American astronaut Kate Rubins and Japanese astronaut Takuya Onishi, both first-time fliers, and Russian cosmonaut Anatoly Ivanishin, who flew on one previous mission, will lift off atop a Russian Soyuz rocket at 9:36 p.m. EDT (0136 on July 7 GMT), from the Baikonur Cosmodrome in Kazakhstan. You can watch the liftoff live here on Space.com, courtesy of NASA TV. Coverage will begin at 8:30 p.m. EDT (0030 on July 7 GMT).

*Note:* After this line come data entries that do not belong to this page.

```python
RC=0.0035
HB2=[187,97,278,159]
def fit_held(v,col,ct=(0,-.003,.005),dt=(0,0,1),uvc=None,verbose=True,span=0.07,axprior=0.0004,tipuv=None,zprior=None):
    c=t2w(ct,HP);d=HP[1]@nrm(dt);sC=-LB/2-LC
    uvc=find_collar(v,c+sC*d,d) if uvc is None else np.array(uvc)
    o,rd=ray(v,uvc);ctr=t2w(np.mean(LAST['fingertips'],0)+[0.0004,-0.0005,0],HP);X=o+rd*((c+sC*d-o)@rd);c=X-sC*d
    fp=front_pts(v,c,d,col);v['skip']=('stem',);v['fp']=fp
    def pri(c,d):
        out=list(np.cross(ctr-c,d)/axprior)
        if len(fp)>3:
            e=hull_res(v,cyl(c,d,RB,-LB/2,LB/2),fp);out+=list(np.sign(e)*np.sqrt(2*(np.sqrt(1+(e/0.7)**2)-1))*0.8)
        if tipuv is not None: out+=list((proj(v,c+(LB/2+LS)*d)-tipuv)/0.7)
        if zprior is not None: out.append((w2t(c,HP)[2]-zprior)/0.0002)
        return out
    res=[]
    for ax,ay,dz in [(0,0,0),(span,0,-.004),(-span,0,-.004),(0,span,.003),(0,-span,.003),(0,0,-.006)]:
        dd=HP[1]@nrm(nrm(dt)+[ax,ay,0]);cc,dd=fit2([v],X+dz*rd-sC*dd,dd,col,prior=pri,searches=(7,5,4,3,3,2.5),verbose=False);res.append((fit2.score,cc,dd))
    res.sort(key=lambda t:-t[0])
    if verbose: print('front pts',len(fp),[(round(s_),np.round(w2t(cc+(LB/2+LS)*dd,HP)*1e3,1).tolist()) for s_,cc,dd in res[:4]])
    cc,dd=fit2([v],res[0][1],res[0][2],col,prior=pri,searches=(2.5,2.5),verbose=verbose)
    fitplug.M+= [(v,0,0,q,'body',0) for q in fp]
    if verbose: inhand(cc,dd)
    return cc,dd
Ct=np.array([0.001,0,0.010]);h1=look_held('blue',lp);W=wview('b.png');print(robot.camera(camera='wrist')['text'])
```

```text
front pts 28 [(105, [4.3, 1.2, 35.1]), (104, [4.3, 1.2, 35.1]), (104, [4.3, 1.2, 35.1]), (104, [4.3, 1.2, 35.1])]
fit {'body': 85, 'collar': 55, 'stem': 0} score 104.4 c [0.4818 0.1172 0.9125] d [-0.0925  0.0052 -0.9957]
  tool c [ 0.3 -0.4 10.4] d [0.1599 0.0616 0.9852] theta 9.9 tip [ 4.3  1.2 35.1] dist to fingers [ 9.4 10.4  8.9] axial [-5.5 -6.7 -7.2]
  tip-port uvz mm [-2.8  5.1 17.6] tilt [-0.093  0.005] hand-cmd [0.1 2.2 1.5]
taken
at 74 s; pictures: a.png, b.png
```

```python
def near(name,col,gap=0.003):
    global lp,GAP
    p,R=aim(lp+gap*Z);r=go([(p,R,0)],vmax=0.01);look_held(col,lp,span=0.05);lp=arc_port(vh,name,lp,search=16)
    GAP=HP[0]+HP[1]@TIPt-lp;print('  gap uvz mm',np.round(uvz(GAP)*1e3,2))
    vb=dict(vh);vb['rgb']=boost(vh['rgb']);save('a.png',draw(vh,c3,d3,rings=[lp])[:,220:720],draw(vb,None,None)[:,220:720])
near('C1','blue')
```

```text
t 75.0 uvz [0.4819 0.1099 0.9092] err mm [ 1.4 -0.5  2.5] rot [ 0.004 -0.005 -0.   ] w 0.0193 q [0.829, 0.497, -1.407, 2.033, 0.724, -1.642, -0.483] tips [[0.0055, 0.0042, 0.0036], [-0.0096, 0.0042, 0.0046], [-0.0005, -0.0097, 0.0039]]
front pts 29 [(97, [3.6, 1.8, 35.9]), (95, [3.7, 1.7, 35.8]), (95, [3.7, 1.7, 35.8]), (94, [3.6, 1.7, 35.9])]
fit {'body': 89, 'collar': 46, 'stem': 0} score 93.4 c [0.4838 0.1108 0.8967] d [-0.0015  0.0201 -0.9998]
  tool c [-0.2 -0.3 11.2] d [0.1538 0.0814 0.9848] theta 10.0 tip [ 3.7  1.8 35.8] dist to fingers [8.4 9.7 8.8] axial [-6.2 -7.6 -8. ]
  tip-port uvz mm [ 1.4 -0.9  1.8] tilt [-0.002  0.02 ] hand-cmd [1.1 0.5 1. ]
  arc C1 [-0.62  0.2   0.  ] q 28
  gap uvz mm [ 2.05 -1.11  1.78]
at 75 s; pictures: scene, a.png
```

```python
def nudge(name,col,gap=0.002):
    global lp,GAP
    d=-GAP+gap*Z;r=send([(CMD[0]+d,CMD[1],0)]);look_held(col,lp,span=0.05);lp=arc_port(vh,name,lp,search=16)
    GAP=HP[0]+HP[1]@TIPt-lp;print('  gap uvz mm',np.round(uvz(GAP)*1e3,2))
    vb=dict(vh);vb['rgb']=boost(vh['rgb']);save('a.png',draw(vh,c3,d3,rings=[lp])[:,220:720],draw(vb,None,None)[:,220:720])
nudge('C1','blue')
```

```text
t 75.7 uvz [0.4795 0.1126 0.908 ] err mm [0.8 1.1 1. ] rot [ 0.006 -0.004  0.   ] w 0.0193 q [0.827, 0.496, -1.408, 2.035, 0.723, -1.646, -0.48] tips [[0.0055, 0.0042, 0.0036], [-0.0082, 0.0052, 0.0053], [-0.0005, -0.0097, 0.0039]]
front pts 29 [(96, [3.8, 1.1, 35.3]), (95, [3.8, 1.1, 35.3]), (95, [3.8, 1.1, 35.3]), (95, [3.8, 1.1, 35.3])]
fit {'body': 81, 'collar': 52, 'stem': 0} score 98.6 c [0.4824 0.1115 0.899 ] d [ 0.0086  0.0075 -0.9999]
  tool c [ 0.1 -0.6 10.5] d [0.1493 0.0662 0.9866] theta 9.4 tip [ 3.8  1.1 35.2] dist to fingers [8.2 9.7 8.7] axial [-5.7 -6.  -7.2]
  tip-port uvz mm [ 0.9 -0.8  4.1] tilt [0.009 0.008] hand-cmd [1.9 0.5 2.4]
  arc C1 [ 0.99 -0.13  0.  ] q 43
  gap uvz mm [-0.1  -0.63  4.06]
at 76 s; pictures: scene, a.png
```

The trio was initially scheduled to lift off on June 24, but that launch was rescheduled so that Roscosmos, the Russian space agency, could further test the upgraded Soyuz MS-01 spacecraft's software. During their two-day flight, the incoming crew will test the craft's upgraded systems as they orbit Earth 34 times before docking with the space station at 12:12 a.m. EDT (0412 GMT) on Saturday (July 9) opening the hatches to enter the station at about 2:50 a.m. EDT (0650 GMT), which will also be shown live on NASA TV.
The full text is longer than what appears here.